= Slice, Inc. =

American manufacturer of cutting tools

Slice Inc. was founded by T.J. Scimone in 2008 and is headquartered in Miami, Florida. The company mostly manufactures small hand-held cutting tools, including box-cutters, knives, and scissors.

==History==

Slice began as a product-design firm specializing in housewares and "developing ultramodern interpretations of kitchen staples like vegetable peelers and cheese graters." The company was successful in a "pocket-size ceramic blade" for opening packages and other shrink-wrapped items," according to Entrepreneur magazine, so "Scimone pivoted, vowing to make common tools like box cutters . . . both sleeker and safer." The company's products are now available at retailers that include Michaels Stores and The Container Store, along with office-supply vendors."

==Products==
Some of the products manufactured by Slice Inc. are:

Ceramic-Blade Box Cutter, made in two versions – one a manual, three-position and the other an auto-retract.
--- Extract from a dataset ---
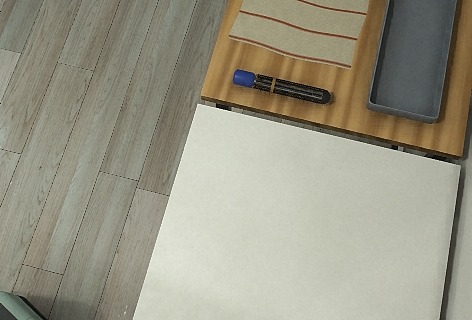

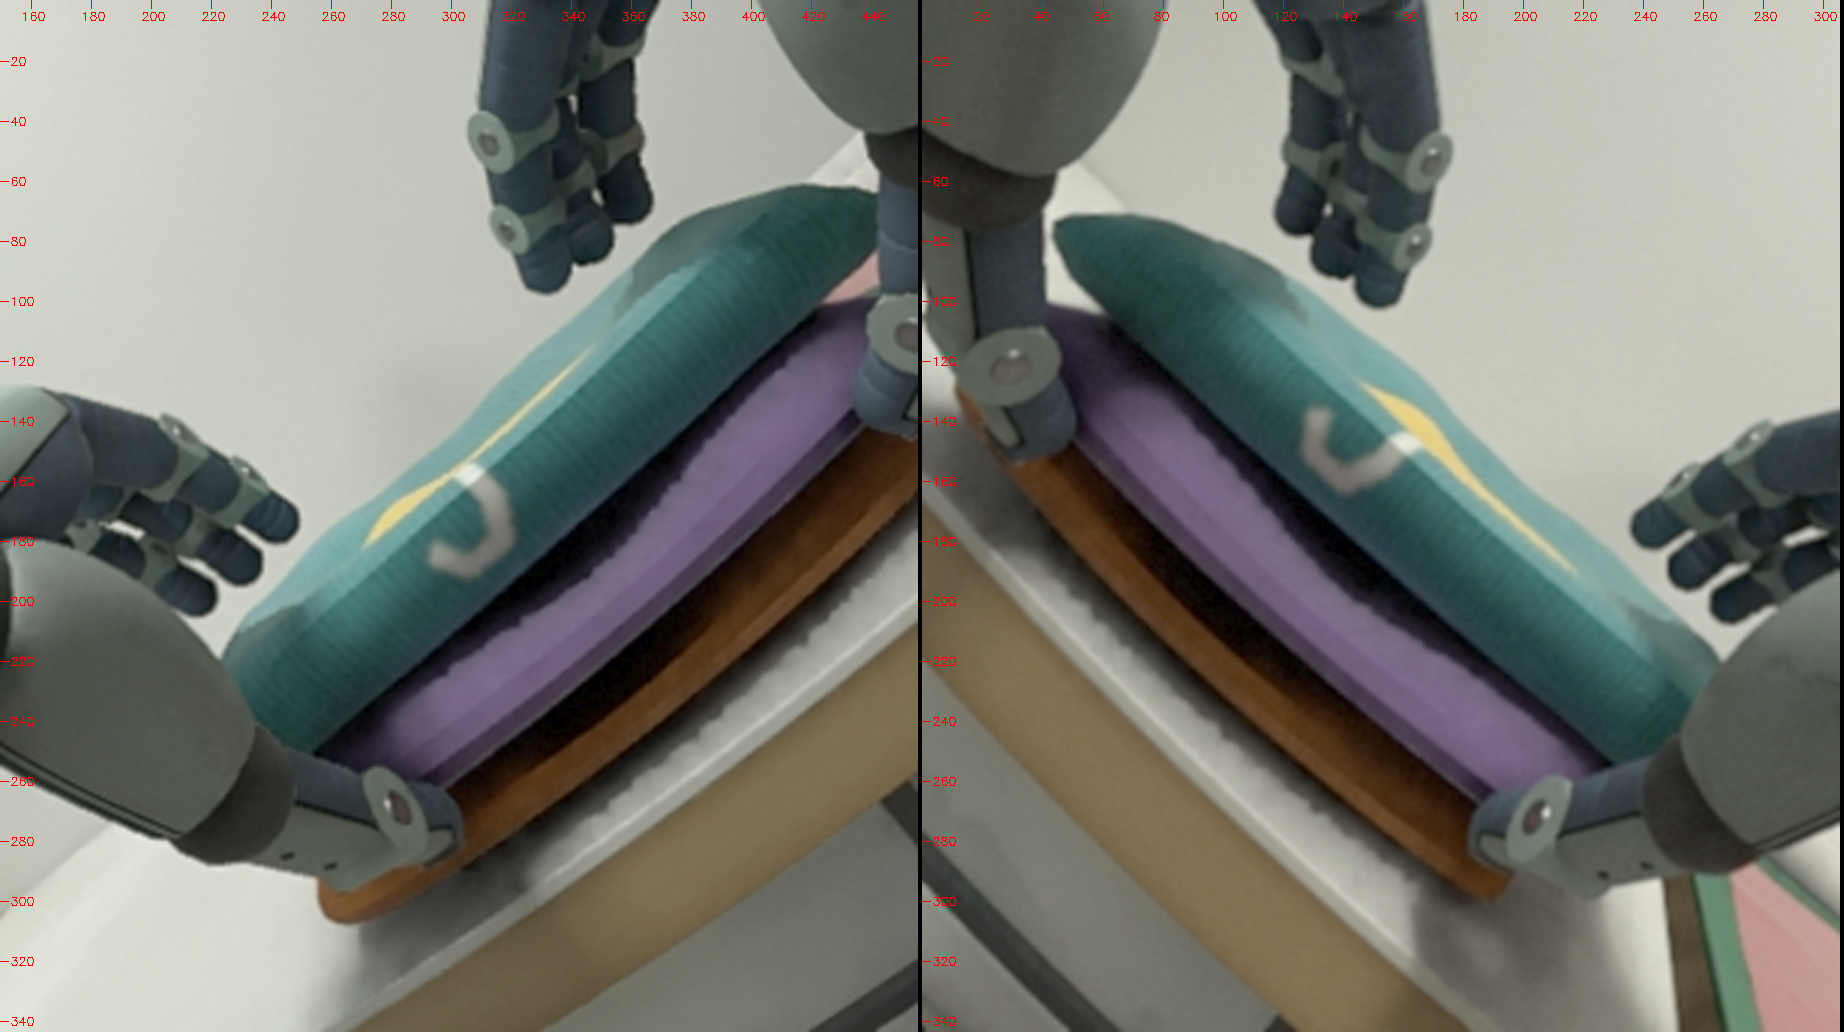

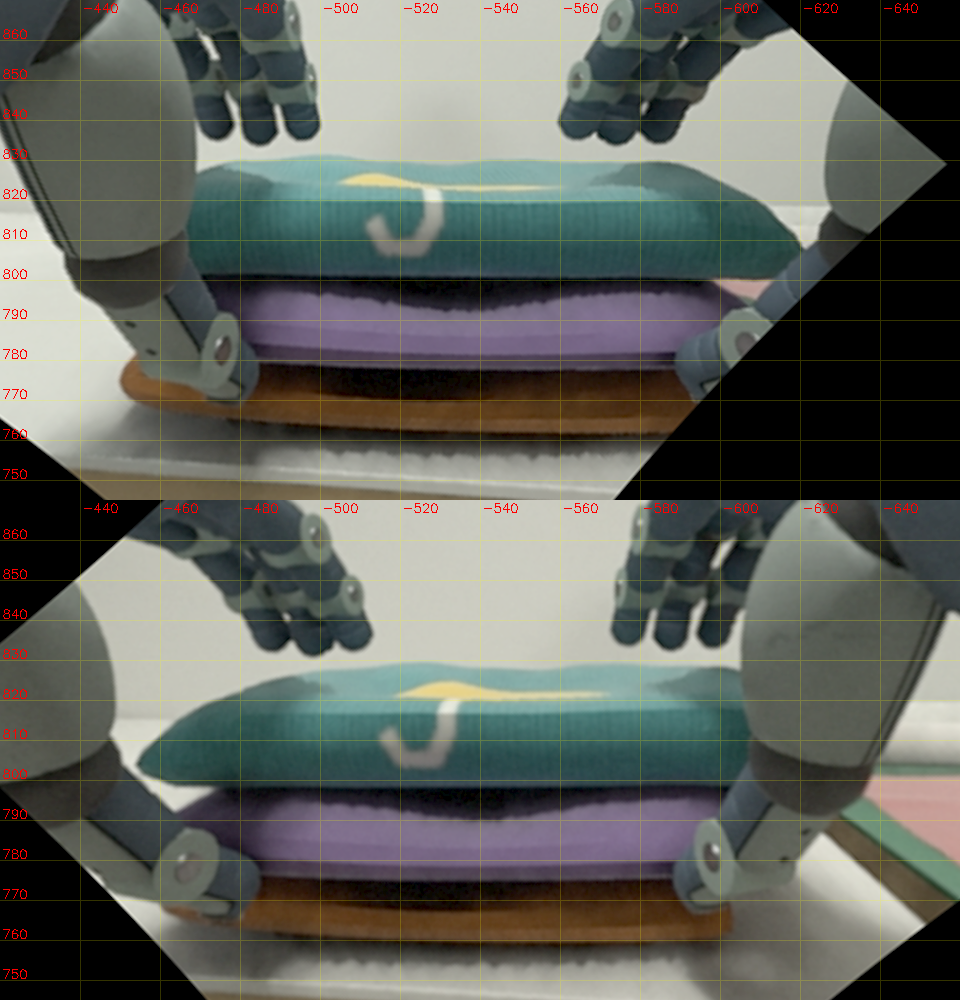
The former was a winner of the Red Dot Design Award for tools in 2011, with its double-sided ceramic blade featuring a rounded tip.

Precision Cutter. Winner of the Good Design Award of the Chicago Athenaeum Museum of Architecture and Design in 2008, the cutter was designed by Karim Rashid, a "designer partner" within Slice. It has "a zirconium-oxide-based micro-ceramic blade that lasts longer than traditional steel blades and never rusts."